Re: [Mailman-Users] Mailman 3 Ready?
Allan Hansen writes:
What is the best, easiest, guaranteed-to-work way to get this Mailman 3 up and running (OS, add-ons, options, etc.). When I tried myself, I saw a lot of options that I really did not really care to have because I did not know the consequences of each. I’m an application programmer, not a systems programmer.
It's email, there are no guarantees. I hate to say that, but that's the way it is.
In particular, I'm concerned about the "iRedMail" integration, which may be a complete wildcard from my point of view. With respect to the relevant iRedMail components, I can say that Mailman 3 is perfectly happy with Postfix as MTA (it's the recommended configuration, although I use Exim4 for historical reasons), and I've been satisfied with a small-scale set of lists (about 10 active ones, with at most 20 subscribers total) using Apache+mod_swgi to host Postorius and HyperKitty. The problem would be if your friend (is that the Frank in the CC? hi, Frank!) really really wants to manage Mailman 3 through iRedAdmin -- that will get messy I suspect, and pragmatically speaking, we can't support it, we don't have the cycles. So he'd be on his own, especially since the iRedMail folks have their own bespoke mailing list manager. I would recommend avoiding iRedAdmin integration, and just using Postorius since the subscribers and non-site-admin moderators (if any) will need to use Postorius anyway.
Ignoring the iRedAdmin issue, the absolute simplest is
- Install any Linux distribution with a Docker package.
- Install the distribution's Docker package.
- Download and install Mailman Project's Mailman 3 container.
- Upgrade the container manually (ie, download and reinstall) as appropriate.
For reference, what I would recommend to my friends, who would give me hands-on access in emergencies:
- Install the Debian distribution. (What I use.)
- Pin the Mailman 3 packages to "experimental". The idea would be to get Mailman 3 upgrades as fast as possible, even at the risk of packaging issues. (My experience with default-to-experimental system for several years was that this happened at most once a year, and the three or four cases all got fixed within days.)
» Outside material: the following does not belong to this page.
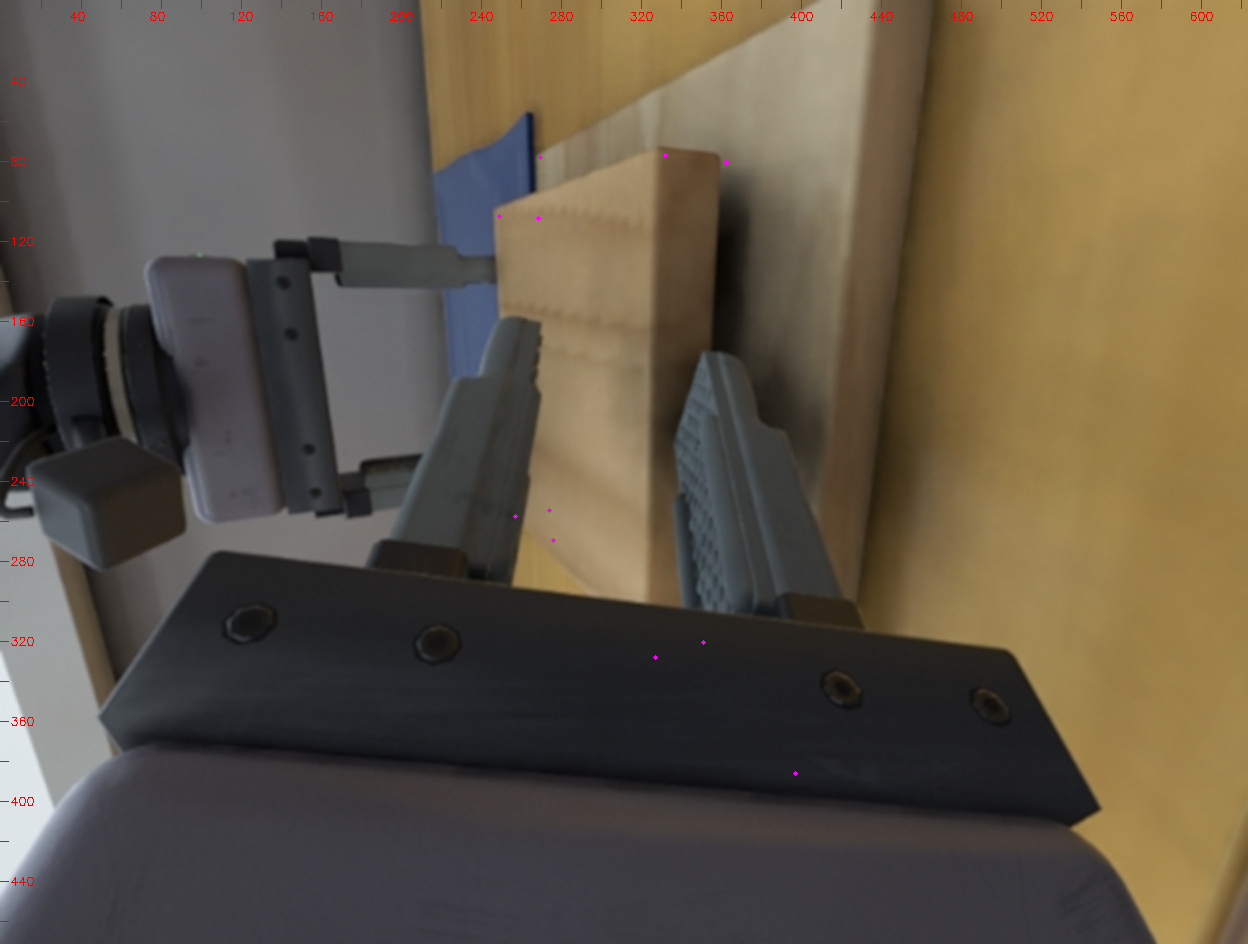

- Install the Mailman 3 packages.
- Adjust any dependencies that need non-"stable" versions.
- Upgrade via apt or whatever occasionally.
- When Mailman 3 is working well, downgrade the pins to a more stable level.
Since you do have such a friend, there's probably a similar process that works for his distribution-of-choice.
The problem is that my MacOS users are getting tripped up by the mangling, as it is hidden by the mail clients. I have instructed them to remove previous recipients regularly from the list of such, if they contain the ‘via list’ string. But they don’t read my emails, and we see many embarrassing email ssent to the lists that are meant for one-on-one communication.
I guess we could provide a setting where reply-to goes *only* to author, instead of to author *and* list as we currently recommend. But that is going to make you (or list owners) the focus of user ire because their intended replies to list go only to author. What do you think?
tl;dr The rest is me blowing off steam. :-)
The fact that the mangling will continue is a disappointment.
It's a disappointment to the sane people at the IETF, too, including the rep from Yahoo!, who's a very smart lady (I may be biased, she gave me a kitten once. ;-) Yahoo! is violating the original concept (DMARC "p=reject" was supposed to be used *only* for "transactional" mail, i.e., direct private communication between a business and its clients), but I see her point: when you've had a hundred million or so address books hacked and sold to spammers, and the spammers are sending literally millions of "recommendation from a friend" spams per hour for days on end, you use the tools to hand.
I’m inclined to tell all my AOL and Yahoo users and others in the same boat to find another email service.
I know the feeling. I'm lucky in that respect: the Ministry of Education prohibits use of yahoo mailboxes at Japanese universities. (Which is a WTF of a different kind: yahoo.co.jp is a franchise, not controlled by yahoo.com, and doesn't use p=reject at least at the time MoE issued that policy.)
Mail is just hard. It was designed for a "friendly network of users", not for today's rather hostile open Internet, and even if they had envisioned this in the 70s when the message format and SMTP mail transmission protocol were designed, the fundamental problem is that pretty much everyone has a genuine need, even if only occasional, to receive messages from untrusted and even unknown senders.